Вместе с тем Ницше отказывается видеть в науке орудие добывания истины, инструмент познания в собственном смысле этого слова и относит ее к числу факторов, обусловивших «суверенитет незнания», так как все ее «факты» и «законы» представляют собой переложение, перевод на более строгий, формализованный язык некоторого первичного содержания, заключенного в «древнейшей вере» [Там же, т. 12, с. 217]. Научная деятельность - это деятельность, протекающая в определенных границах вымышленных правил исчисления и измерения, оперирование формулами и числами [Там же, т. 13, с. 238240]. Ницше неоднократно повторяет, что «наука развивает умение, а не знание» [Там же, т. 2, с. 193], что она не познает мир, а «подделывает» [Там же, т. 5, с. 37], «описывает», «измышляет», а не «объясняет» [Там же, т. 3, с. 431-432]. Кроме того, он обращает внимание на то, что научная деятельность не является независимой, а осуществляется в тесном взаимодействии с другими видами человеческой деятельности. Наука подчинена практическим интересам социума, а субъекты этой деятельности - ученые - ничуть не в меньшей степени, чем все другие люди, являются «стадными животными» [Там же, т. 10, с. 562], обремененными характерными «стадными» предрассудками. Поэтому в «тело» науки - тайно или явно -проникают в целом чуждые ей вирусы религиозности и морализирования, отравляя его [Там же, т. 3, с. 526528, 534-536]. Но в перспективе, надеется Ницше, отрицательные, болезненные явления в культуре можно будет победить, наука приобретет «новое волшебство» и в конце концов мы сможем «всю нашу жизнь устраивать таким образом, чтобы сохранять ее», ибо этого требуют «условия нашего существования как познающих» [Там же, т. 10, с. 557]. Подобные идеи он не только проповедовал, но и непосредственно реализовал в своем философском проекте «веселой науки».

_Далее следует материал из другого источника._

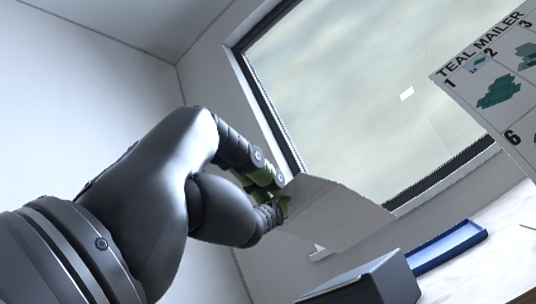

Итак, несмотря на весьма своеобразные эпистемологические представления, Ницше считал, что наука всё еще возможна и достойна уважения. При этом он небезосновательно предупреждал об опасности научного изоляционизма и нигилизма, об утрате учеными понимания многогранности взаимодействия науки с обществом. Однако несмотря на все эти опасности, полагает Ницше, научное знание всё равно превосходит любую из своих альтернатив, и дает нам знание, в конечном счете, знание о нас самих.
Список использованной литературы:
1. См., например: Knight D. The Age of Science. Oxford: Blackwell, 1986. 251 p.

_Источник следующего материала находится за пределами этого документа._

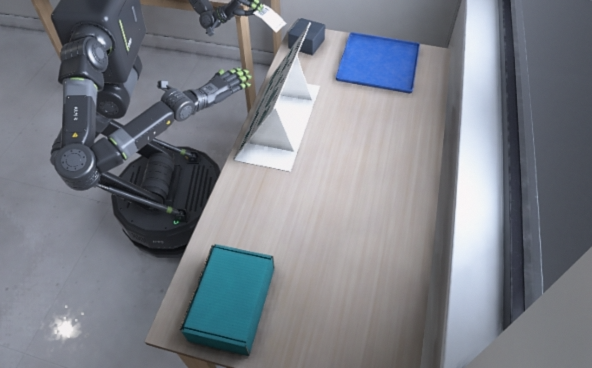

2. Scherer W. Die neue Generation // Vorträge und Aufsätze zur Geschichte des geistigen Lebens in Deutschland und Oesterreich. B.: Weidmannsche, 1874. S. 408-414.
3. См.: Brobjer Th. Nietzsche's Reading and Knowledge of Natural Science: An Overview // Nietzsche and Science. L., N.Y.: Routledge, 2017. P. 21-50.
4. Ницше Ф. Полное собрание сочинений в 13 томах. М.: Культурная революция, 2005-2014.
5. Grimm R. H. Nietzsche's Theory of Knowledge. B., N.Y.: W. de Gruyter, 1977. XIV, 206 p.